The benchmarks are organised as follows,
TRAINING
Calibration | benchmarks_DL1_calibration.ipynb
Image cleaning | benchmarks_DL1_image-cleaning.ipynb
Parameters vs true information | benchmarks_DL1_image-cleaning-with-true-phes.ipynb
Direction Look-Up Tables | benchmarks_DL1_DirectionLUT.ipynb
Direction reconstruction | benchmarks_DL2_direction-reconstruction.ipynb
to energy estimator | benchmarks_DL2_to_energy-estimation.ipynb
Energy Look-Up Tables | benchmarks_DL2_EnergyLUT.ipynb
to classifier | benchmarks_DL2_to_classification.ipynb
In particular:
calibration requires ctapipe DL1a output (images without parameters),
all image cleaning and direction reconstruction benchmarks use protopipe TRAINING data without estimated energy,
all benchmarks for the energy estimator use protopipe TRAINING data without estimated energy,
benchmarks for the classifier use protopipe TRAINING data with energy as the only estimated DL2b parameter.
MODELS
These performances are obtained from a test portion of the TRAINING data,
Energy | benchmarks_MODELS_energy.ipynb
Particle type | benchmarks_MODELS_classification.ipynb
DL2
Particle classification | benchmarks_DL2_particle-classification.ipynb
Direction reconstruction | benchmarks_DL2_direction-reconstruction.ipynb
DL3
Cuts optimization | benchmarks_DL3_cuts_optimization.ipynb
Instrument Response Functions and sensitivity (internal) | benchmarks_DL3_IRFs_and_sensitivity
Performance poster (internal) | overall_performance_plot_CTA.ipynb
The DL3 folder contains also the CTA requirements, while the ASWG performance data is left to the user, being internal.
Note
This part of protopipe is not meant to be kept here in the end, in order to avoid divergences with ctaplot and cta-benchmarks.

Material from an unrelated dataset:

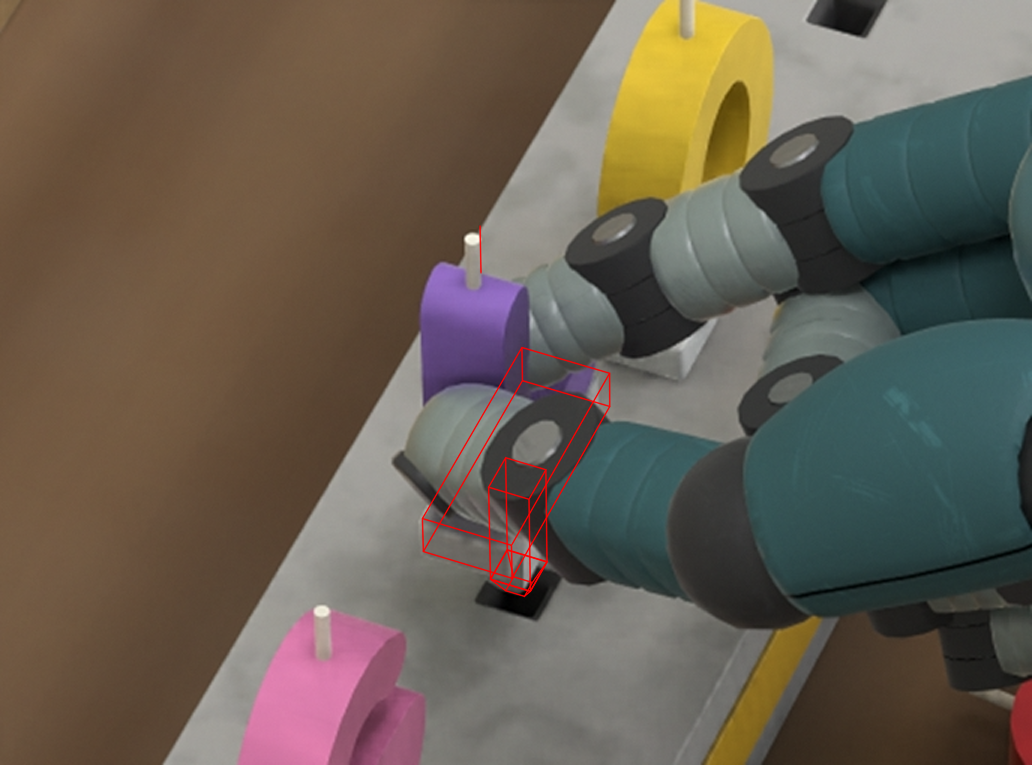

Plots should be properly migrated to ctaplot and the single pipeline steps will ported to cta-benchmarks after the pipeline has been refactored using ctapipe’s stage tools.
Note
The storage of static versions of the benchmarks in this documentation is temporary. It is planned to run such benchmarks from the CTAO GitLab runner’s CI via an external IN2P3 data server in which test data, benchmarks and documentation will be stored.
For the moment the purpose of these tools is to help developers and testers to check if their changes improve or degrade previous performances stored in the documentation.